In recent years, builders have had success bundling labs and housing in one project because the lab space could help subsidize the housing. Now both sides of the deal are hard to finance. Cohen said the developers are talking with investors, but may need to accelerate housing into the first phase, which will require more city permits.

A housing and life sciences complex at the Riverside MBTA stop in Newton that was first proposed in 2018 has been paused since late 2022.MARK DEVELOPMENT

The economic forces that have thrown off Riverside, he warned, could still take several years to correct.

“Fundamentally, we’ve got an equation right now that doesn’t work,” said Cohen. “Over the long run the equation will get straightened out. But we don’t know how long that’s going to take, and in the meantime we need to keep building.”

Cohen and other developers see an urgent need to get things moving again, whether the economy stabilizes soon or not.

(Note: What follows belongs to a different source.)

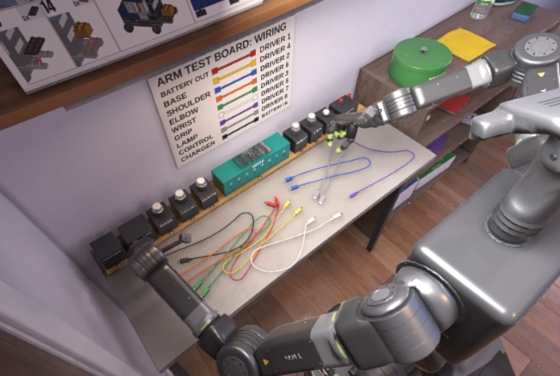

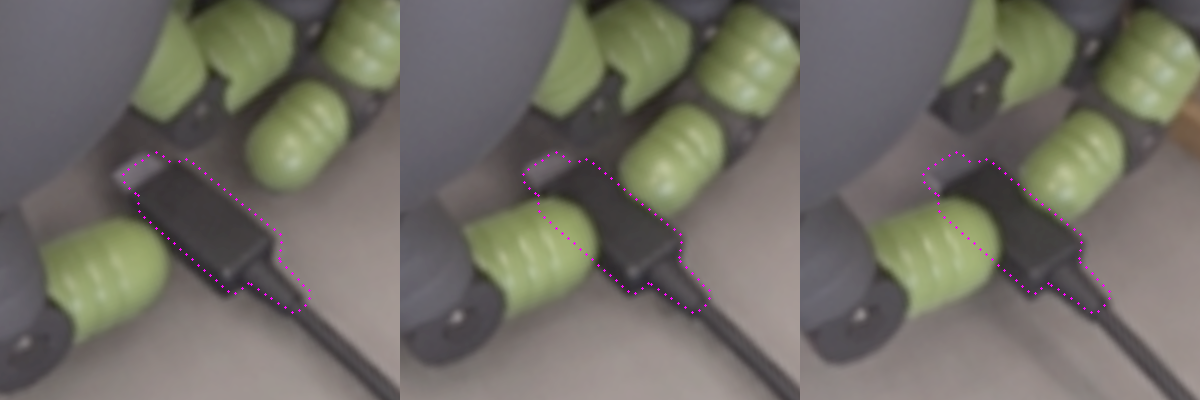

Some are backing an idea from MassHousing to create a “momentum fund” that could be used to plug financing gaps for mixed-income housing so they can break ground. The proposal is included in the housing bond bill currently before the Legislature, where the House proposed $250 million and the Senate offered $50 million; the precise amount could be negotiated in the coming weeks.

“We need to find a way to keep building,” said MassHousing CEO Chrystal Kornegay. “And if we don’t start now, the day when we have the housing we need coming online moves further and further away.”